Если б водочки немножко
И поменьше бы воды...
Жалко нетути гармошки
Растуды-вашу-туды!
– Вот дьявол...
– Рубаха парень...
– Значит командир жив?
– Да куда он заденется?..
– Семен Семеныч! – крикнул Иван Палыч, приставши на цыпочки.
– Эй, кто там, здорово живете!?
– Катись, Сенька, сюда скорей, катись, – кричим и мы тоже.
– А это вы? – весело говорит Сенька, появляясь неторопливо на повороте,– мокрая рота!
– Сенька, жив командир? – строго спрашивает Иван Палыч.
– Не дивись коль скачут блохи.
Значит, водки напились,
Коли нет попа Ермохи,
Значит, богу помолись!
... в полном здравии, господин фельдфебель.
– Ну, слава богу!
– Известно!..
– Залило?
– Как полагается!
Смотрим мы на Сеньку, и самим нам веселее, как будто и беда случилась за неумелую шутку...
– Пьян Сенька, – думает каждый, – иль нет... его не поймешь... у него зады и переды – все вместе...
– Н-но? – недоверчиво говорит Иван Палыч.
– Известно... Выбег я – эна – гляжу... река течет чуть-чуть не по крыше... Ну, думаю, если это у меня не от перепива, то надо будить их-высок... Будил, будил, устал будивши, как каторжный: не встает, да и только, ногой только все норовит под брюхо ударить... Чорт, думаю, с тобой! Вышел опять посмотреть, а вода-то все выше и выше... Вернулся, взял метло да по заду, по заду: еле отходил! Поднялся, да на меня:
– Ты, что,– говорит,– собачий сын, разум что ли потерял?
– Никак нет,– говорю,– тонем! Вот и пакет с вечера лежит, будить вас не хотел.
Посмотрел бумагу их высок, схватил метло, да по мне, да по мне, возил-возил, и коже, и роже попало, потом устал, должно быть, и говорит:
– Ты что же, сукин сын, не разбудил?
– Да, разве,– говорю,– ваше-высоко можно тревожить?
Схватился он, братцы мои, за голову, плачет, в грудь бьет:
– Беги скорей к фельдфебелю... Гумагу кажи...
– Что за бумага, Сенька? – перебил его Иван Палыч,– подавай!
Сенька подал из-за пазухи синий пакет, Иван Палыч ноги расставил, на лбу гармошку развел и нараспев прочитал:
...Командиру двенадцатой роты. С получением сего приказываю вам в виду наводнения принять срочные меры и в случае надобности покинуть в порядке окопы и отступить...

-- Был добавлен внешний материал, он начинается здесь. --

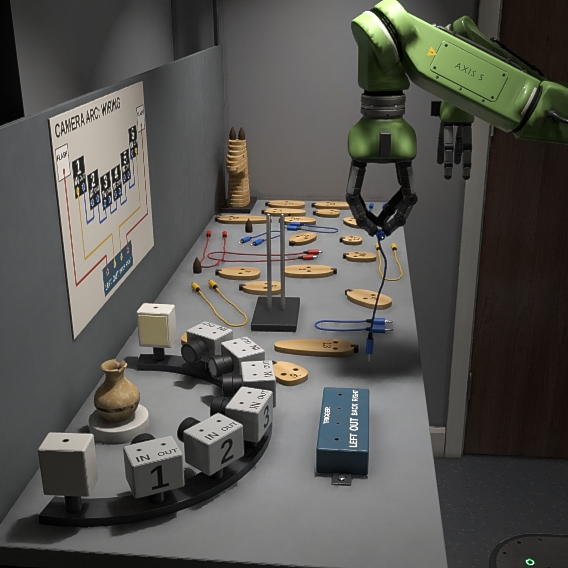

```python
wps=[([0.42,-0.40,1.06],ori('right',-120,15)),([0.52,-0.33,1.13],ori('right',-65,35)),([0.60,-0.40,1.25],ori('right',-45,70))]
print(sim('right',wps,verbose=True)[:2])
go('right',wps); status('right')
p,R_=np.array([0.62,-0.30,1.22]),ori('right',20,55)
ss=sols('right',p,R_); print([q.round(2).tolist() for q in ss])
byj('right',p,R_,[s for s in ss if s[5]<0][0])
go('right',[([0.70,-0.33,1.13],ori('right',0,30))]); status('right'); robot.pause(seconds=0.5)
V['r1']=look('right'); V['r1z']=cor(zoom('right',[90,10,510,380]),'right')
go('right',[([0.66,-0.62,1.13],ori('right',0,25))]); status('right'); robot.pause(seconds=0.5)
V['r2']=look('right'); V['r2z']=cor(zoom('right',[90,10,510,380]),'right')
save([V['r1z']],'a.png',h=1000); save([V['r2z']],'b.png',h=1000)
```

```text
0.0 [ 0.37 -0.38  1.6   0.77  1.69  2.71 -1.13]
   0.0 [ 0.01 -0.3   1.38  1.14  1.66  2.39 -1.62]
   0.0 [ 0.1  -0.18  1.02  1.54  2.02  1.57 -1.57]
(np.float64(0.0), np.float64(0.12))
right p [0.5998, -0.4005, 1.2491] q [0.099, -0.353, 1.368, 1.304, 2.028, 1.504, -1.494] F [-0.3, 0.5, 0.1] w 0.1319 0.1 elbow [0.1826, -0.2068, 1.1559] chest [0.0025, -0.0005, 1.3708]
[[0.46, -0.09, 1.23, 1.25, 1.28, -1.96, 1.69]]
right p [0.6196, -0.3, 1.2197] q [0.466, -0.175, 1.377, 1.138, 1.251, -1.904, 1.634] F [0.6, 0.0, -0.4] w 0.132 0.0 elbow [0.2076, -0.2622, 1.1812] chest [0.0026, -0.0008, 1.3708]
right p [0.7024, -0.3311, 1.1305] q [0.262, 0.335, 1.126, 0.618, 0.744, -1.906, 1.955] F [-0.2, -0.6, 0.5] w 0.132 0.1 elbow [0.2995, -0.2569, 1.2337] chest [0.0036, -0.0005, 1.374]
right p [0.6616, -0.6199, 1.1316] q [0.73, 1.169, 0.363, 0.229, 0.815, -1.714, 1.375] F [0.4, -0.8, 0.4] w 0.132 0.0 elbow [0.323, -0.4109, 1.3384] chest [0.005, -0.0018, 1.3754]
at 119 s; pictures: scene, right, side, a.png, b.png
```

Иван Палыч глупо оглянул нас всех и ни слова не молвил...
– Вспомнили, сукины дети! – прошептал мне на ухо Пенкин.
– Трогай, братцы, тогда по резервам,– нерешительно сказал Иван Палыч.
– Что теперь только будет? Один раз не поверил, да не доложился, и вышла такая история,– про себя Иван Палыч подумал.

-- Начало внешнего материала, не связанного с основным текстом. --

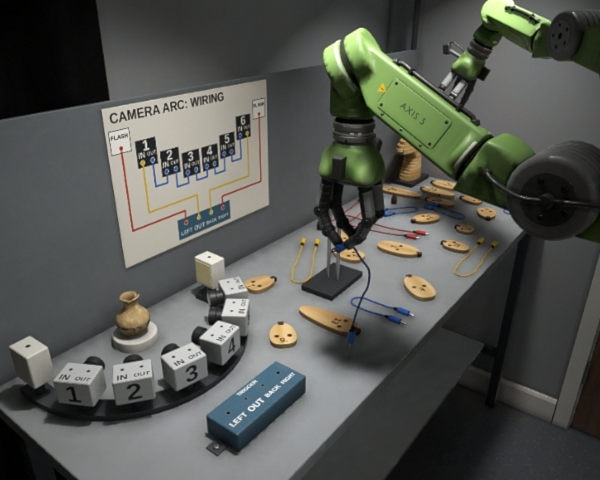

Иван Палыч хмуро пошел впереди, а мы за ним гусем...
В это время, кажется, совсем рядом, там, где кончаются окопы нашей двенадцатой роты, взошло веселое осеннее солнце и обдало красным искристым светом наши помертвевшие лица, забросало золотом мутную воду у ног и кладинки, а на окопный загиб вдалеке надела мученичес-кий красно-терновый венец, и из-под этого венца подняли коряги на Зайчиковом блиндаже кверху рогули, а вода под ними по верху, как подернута кровью. В это же время бухнуло с нашей батареи, и по середине Двины взметнулся скоро насквозь пронизанный солнцем столб из воды, как будто это встал из Двины водяной, вытянул длинную шею, посмотрел кругом водяными глазами и скоро, пустивши по речке пузыри, плюхнул назад в мутную воду.
ГЛАВА ТРЕТЬЯ
В ЦАРСТВЕ СИНЕЙ ЛАМПАДЫ
ПЕТР ЕРЕМЕИЧ
Смерть!
Нужна она, желанна она в свой час, и нет больше муки, если смерть в свой срок долго нейдет к человеку, уже сложившему в переднем углу на груди руки.

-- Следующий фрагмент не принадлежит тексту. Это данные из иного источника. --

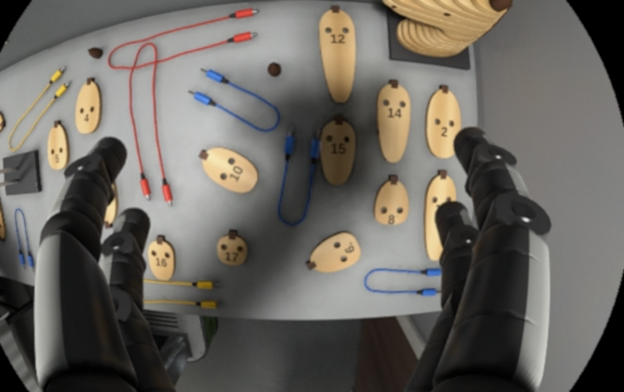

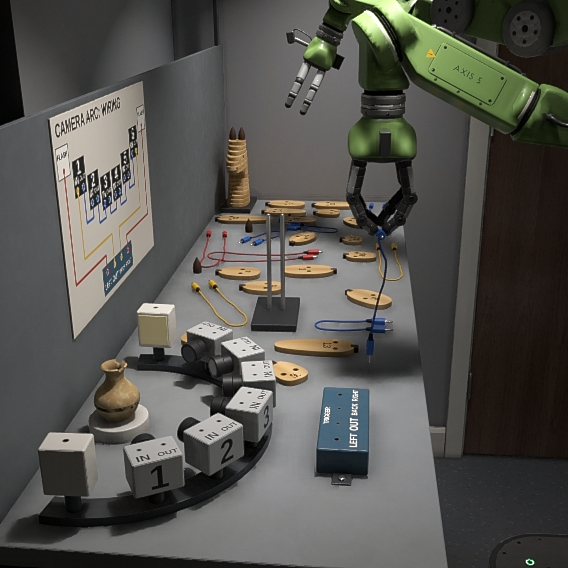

Тогда человечье сердце томится и тоскует по ней, как некогда оно томилось и тосковало, поджидая, когда черемушной веткой в окошко постучится любовь.
Хорошо умереть, коли в головах у тебя и в ногах теплятся тихо путеводные свечи, а у дома, плечом прислонившись к крыльцу, терпеливо дожидается сосновая крышка!
Тогда смерть похожа больше на заботливую, самую младшую внуку, которая закрывает деду нежной ручкой сгоревшие веки, тогда умереть можно с улыбкой, с хорошим неискаженным лицом...
Как умирают все мужики, вернувшись с пашни или сенокоса!
Но ничего нет смерти страшнее, и как не ужаснуться, не облиться холодом и трепетом с кончика волосинки и до мизинца, когда над тобой беззащитным, жалким, несмотря ни на какую силищу, кажется, с самого неба занесен нещадный чугунный колун, под которым сама земля дрожит и расступается, разлетаясь пылью и прахом, тогда... ничего нет смерти страшнее, тогда если и струсишь – будет не стыдно, потому... есть ли они на самом-то деле, эти герои?!..
Или выдумали их генералы?!..
Вернее, что так!
* * *
Когда немцы прекратили стрельбу, Зайчик встал и отряхнулся.
Земля даже за ворот набилась, сползая щекоткой по телу, и пробкой сидела в носу,– ничего и никого вокруг было не видно, то ли оттого, что сразу так затемнило из тучи, то ли потемнели глаза и их земля запорошила ни нашего штаба, ни немецких окопов на том берегу Двины, похожих на тонкую бровку над хитрым глазком,– все, все пропало, прикрытое черной пеленой предгрозовой пустоты.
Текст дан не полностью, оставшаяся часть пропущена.